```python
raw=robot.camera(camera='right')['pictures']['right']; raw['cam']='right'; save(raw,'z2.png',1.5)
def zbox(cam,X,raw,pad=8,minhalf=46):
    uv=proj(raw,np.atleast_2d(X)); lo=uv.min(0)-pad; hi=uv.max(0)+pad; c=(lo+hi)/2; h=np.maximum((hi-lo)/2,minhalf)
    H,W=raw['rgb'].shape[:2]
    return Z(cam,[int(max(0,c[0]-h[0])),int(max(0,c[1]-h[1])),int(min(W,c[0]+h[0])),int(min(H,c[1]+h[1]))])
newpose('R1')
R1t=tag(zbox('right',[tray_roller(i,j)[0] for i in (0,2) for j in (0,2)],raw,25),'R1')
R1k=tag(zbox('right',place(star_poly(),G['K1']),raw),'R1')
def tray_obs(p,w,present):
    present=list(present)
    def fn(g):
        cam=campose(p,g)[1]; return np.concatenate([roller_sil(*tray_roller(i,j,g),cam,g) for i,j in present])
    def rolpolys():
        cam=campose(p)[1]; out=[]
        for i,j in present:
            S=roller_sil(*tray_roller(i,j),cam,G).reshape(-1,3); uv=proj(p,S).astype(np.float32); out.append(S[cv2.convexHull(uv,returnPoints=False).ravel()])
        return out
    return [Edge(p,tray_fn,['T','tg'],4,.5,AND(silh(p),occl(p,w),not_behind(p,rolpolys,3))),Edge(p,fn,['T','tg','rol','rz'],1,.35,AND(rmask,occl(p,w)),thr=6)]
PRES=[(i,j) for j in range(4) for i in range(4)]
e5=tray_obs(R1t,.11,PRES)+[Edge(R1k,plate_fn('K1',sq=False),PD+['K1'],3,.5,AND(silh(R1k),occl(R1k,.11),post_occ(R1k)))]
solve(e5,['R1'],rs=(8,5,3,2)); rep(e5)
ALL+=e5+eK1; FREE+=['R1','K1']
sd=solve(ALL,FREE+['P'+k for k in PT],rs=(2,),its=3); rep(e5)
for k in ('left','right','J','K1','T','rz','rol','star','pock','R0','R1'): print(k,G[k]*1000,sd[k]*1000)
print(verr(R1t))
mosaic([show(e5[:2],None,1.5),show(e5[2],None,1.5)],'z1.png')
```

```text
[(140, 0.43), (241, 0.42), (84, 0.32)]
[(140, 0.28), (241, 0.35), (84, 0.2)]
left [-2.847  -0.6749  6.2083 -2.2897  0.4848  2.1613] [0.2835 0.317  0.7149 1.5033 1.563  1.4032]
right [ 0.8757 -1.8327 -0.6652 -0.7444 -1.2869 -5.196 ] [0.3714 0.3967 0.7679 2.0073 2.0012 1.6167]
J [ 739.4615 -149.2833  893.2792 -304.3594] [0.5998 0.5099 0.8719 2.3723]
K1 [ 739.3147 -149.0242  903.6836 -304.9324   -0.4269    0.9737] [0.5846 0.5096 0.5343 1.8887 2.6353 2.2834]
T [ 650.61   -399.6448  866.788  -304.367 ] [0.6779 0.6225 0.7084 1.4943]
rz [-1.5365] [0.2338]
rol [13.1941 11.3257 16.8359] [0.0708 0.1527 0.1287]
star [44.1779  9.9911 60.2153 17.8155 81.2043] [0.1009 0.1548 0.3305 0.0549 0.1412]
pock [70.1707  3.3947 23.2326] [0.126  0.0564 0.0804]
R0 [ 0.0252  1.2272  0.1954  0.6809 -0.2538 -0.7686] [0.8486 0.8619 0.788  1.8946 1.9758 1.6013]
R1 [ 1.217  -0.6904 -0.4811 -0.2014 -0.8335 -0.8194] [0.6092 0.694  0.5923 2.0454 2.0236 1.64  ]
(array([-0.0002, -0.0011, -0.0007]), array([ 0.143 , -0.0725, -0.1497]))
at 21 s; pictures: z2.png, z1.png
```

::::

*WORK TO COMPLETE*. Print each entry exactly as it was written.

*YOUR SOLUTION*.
```python
raw=robot.camera(camera='right')['pictures']['right']; raw['cam']='right'; save(raw,'z2.png',1.5)
def zbox(cam,X,raw,pad=8,minhalf=46):
    uv=proj(raw,np.atleast_2d(X)); lo=uv.min(0)-pad; hi=uv.max(0)+pad; c=(lo+hi)/2; h=np.maximum((hi-lo)/2,minhalf)
    H,W=raw['rgb'].shape[:2]
    return Z(cam,[int(max(0,c[0]-h[0])),int(max(0,c[1]-h[1])),int(min(W,c[0]+h[0])),int(min(H,c[1]+h[1]))])
newpose('R1')
R1t=tag(zbox('right',[tray_roller(i,j)[0] for i in (0,2) for j in (0,2)],raw,25),'R1')
R1k=tag(zbox('right',place(star_poly(),G['K1']),raw),'R1')
def tray_obs(p,w,present):
    present=list(present)
    def fn(g):
        cam=campose(p,g)[1]; return np.concatenate([roller_sil(*tray_roller(i,j,g),cam,g) for i,j in present])
    def rolpolys():
        cam=campose(p)[1]; out=[]
        for i,j in present:
            S=roller_sil(*tray_roller(i,j),cam,G).reshape(-1,3); uv=proj(p,S).astype(np.float32); out.append(S[cv2.convexHull(uv,returnPoints=False).ravel()])
        return out
    return [Edge(p,tray_fn,['T','tg'],4,.5,AND(silh(p),occl(p,w),not_behind(p,rolpolys,3))),Edge(p,fn,['T','tg','rol','rz'],1,.35,AND(rmask,occl(p,w)),thr=6)]
PRES=[(i,j) for j in range(4) for i in range(4)]
e5=tray_obs(R1t,.11,PRES)+[Edge(R1k,plate_fn('K1',sq=False),PD+['K1'],3,.5,AND(silh(R1k),occl(R1k,.11),post_occ(R1k)))]
solve(e5,['R1'],rs=(8,5,3,2)); rep(e5)
ALL+=e5+eK1; FREE+=['R1','K1']
sd=solve(ALL,FREE+['P'+k for k in PT],rs=(2,),its=3); rep(e5)
for k in ('left','right','J','K1','T','rz','rol','star','pock','R0','R1'): print(k,G[k]*1000,sd[k]*1000)
print(verr(R1t))
mosaic([show(e5[:2],None,1.5),show(e5[2],None,1.5)],'z1.png')
```

```text
[(140, 0.43), (241, 0.42), (84, 0.32)]
[(140, 0.28), (241, 0.35), (84, 0.2)]
left [-2.847  -0.6749  6.2083 -2.2897  0.4848  2.1613] [0.2835 0.317  0.7149 1.5033 1.563  1.4032]
right [ 0.8757 -1.8327 -0.6652 -0.7444 -1.2869 -5.196 ] [0.3714 0.3967 0.7679 2.0073 2.0012 1.6167]
J [ 739.4615 -149.2833  893.2792 -304.3594] [0.5998 0.5099 0.8719 2.3723]
K1 [ 739.3147 -149.0242  903.6836 -304.9324   -0.4269    0.9737] [0.5846 0.5096 0.5343 1.8887 2.6353 2.2834]
T [ 650.61   -399.6448  866.788  -304.367 ] [0.6779 0.6225 0.7084 1.4943]
rz [-1.5365] [0.2338]
rol [13.1941 11.3257 16.8359] [0.0708 0.1527 0.1287]
star [44.1779  9.9911 60.2153 17.8155 81.2043] [0.1009 0.1548 0.3305 0.0549 0.1412]
pock [70.1707  3.3947 23.2326] [0.126  0.0564 0.0804]
R0 [ 0.0252  1.2272  0.1954  0.6809 -0.2538 -0.7686] [0.8486 0.8619 0.788  1.8946 1.9758 1.6013]
R1 [ 1.217  -0.6904 -0.4811 -0.2014 -0.8335 -0.8194] [0.6092 0.694  0.5923 2.0454 2.0236 1.64  ]
(array([-0.0002, -0.0011, -0.0007]), array([ 0.143 , -0.0725, -0.1497]))
at 21 s; pictures: z2.png, z1.png
```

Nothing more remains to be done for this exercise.